SFB funding period 2 (2018-2022)

In the second funding period are automatic sequences again at the center of the interest of this project part.

The first main topic is the study of automatic sequences along squares $t(n^2)$. It is planned to provide a complete characterization when the asymptotic frequences of $t(n^2)$ exist and when we have also a corresponding independence laws for the blocks $(t(n^2), t((n+1)^2, \ldots, t((n+k-1)^2)$. These kinds of results have been already obtained for block-additive funtions modulo $m$ within the first funding period.

Secondly we plan to study similar questions for automatic sequences along Piatetski-Shapiro sequences $t(\lfloor n^c \rfloor)$ for $c> 1$. Up to now this is only completly understood for $1< c < 4/3$ (by a result of Deshoulliers, Drmota and Morgenbesser) and for $1 < c < 1.5$ for the Thue-Morse sequence.
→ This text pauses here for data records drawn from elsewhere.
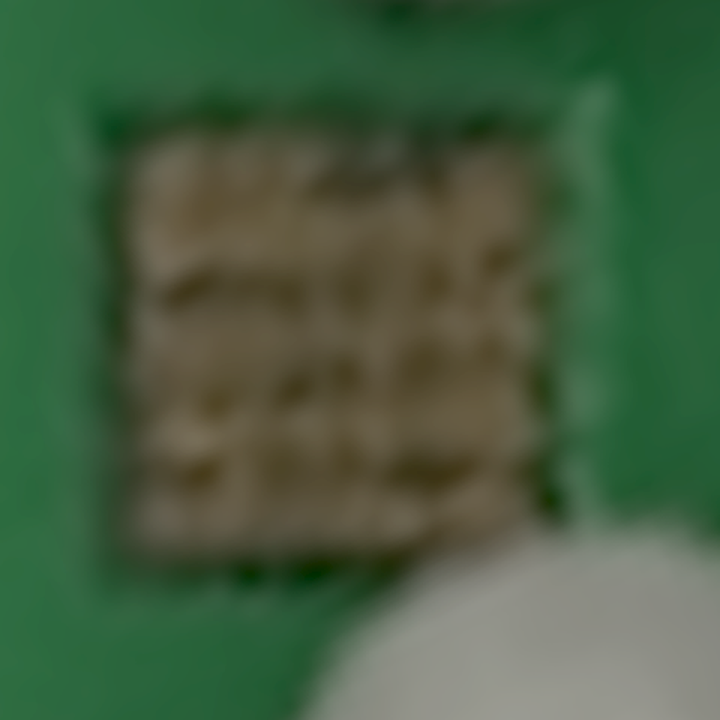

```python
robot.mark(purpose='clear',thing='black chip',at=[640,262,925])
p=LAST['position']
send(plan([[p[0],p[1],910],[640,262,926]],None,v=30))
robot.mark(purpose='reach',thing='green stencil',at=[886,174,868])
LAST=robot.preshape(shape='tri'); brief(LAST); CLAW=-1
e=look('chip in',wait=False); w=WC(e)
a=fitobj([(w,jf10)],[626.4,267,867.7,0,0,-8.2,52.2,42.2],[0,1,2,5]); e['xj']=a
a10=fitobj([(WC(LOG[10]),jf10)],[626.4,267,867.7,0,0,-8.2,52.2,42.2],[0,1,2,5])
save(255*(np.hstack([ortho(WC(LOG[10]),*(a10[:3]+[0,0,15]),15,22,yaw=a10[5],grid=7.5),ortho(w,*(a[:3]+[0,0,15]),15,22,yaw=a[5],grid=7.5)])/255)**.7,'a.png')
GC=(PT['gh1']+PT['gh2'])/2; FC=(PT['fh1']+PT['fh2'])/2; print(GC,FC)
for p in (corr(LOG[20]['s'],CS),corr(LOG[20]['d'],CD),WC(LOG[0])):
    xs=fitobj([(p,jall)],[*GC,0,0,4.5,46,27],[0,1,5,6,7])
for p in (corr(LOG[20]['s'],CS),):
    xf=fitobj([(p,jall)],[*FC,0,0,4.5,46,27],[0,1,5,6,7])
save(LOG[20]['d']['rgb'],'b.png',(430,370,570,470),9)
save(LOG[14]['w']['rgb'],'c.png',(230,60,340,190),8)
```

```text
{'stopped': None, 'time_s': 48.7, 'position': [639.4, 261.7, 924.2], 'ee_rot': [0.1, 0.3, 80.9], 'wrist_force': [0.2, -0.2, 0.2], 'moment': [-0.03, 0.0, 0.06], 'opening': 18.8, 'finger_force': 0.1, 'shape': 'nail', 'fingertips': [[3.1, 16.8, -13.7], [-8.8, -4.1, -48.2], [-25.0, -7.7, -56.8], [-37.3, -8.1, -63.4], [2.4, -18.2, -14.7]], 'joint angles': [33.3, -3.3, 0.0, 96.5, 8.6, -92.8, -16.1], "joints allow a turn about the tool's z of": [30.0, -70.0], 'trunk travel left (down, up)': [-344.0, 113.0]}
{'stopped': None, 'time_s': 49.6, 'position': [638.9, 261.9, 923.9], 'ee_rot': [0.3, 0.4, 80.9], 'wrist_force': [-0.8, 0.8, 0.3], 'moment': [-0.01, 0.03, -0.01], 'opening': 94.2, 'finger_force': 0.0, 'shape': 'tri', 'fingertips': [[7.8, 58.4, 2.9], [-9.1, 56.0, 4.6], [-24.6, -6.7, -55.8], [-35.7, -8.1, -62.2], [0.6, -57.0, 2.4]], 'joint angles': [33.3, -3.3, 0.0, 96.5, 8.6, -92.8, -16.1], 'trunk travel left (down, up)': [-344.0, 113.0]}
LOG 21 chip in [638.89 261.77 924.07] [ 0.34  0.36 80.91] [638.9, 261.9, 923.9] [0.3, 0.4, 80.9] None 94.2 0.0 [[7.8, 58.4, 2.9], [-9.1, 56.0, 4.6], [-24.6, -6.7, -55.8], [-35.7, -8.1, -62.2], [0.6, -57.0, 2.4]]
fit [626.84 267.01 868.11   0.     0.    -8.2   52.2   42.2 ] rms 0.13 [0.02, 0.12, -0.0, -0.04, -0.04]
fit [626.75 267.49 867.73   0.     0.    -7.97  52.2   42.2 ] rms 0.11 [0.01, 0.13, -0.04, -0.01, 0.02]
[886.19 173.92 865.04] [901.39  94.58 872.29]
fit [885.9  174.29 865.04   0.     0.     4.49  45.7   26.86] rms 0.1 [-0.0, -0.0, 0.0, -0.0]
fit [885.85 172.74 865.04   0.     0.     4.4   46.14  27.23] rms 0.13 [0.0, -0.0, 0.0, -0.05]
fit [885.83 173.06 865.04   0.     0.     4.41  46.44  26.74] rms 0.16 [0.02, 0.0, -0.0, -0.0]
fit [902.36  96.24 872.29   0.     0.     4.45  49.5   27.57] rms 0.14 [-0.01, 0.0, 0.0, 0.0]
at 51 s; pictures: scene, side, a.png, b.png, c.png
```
Finally we will consider the Sarnak conjecture for products of automatic sequences related to coprime $q$'s and for special morphic sequences. This research is based on Müllner's recent proof of the Sarnak conjecture for automatic sequences (which has been obtained within the first funding period).

SFB funding period 1 (2014-2017)

Automatic sequences are sequences $t(n)$ on a finite alphabet that are the output of a finite automaton. These kind of sequences have got a lot of attention during the last 10 or 15 year. There are very close relations to dynamical systems, to digital expansions, to uniformly distributed sequences and also to number theory.

The underlying idea of this project part is to study certain subsequences of automatic sequences and to describe their distributional behavior. For example it has been already shown by Deshoulliers, Drmota and Morgenbesser that $t(\lfloor n^c \rfloor)$ has the same distribution as $t(n)$ for all $c\in (1,7/5)$. Furthermore Drmota and Morgenbesser have characterized the distribution behavior of $t(n^2)$ for so-called invertible automatic sequences. This line of research is mainly motivated by the recent developments on the so-called Gelfond problems on the prime values $s_q(p)$ and on polynomial values $s_q(P(n))$ of the sum-of-digits function modulo $m$.

The concrete goals of this project part are to characterize -- as far as possible -- the distributional behavior of subsequences of automatic sequences $t(n)$ of the form $t(\lfloor n^c \rfloor)$ (for $c\gt1$), $t(P(n))$ for polynomials $P$ of degree greater than $1$, and $t(p)$ for primes $p$ and to study similar questions for more general digital expansions like the Zeckendorff expansion (that is based on Fibonacci numbers).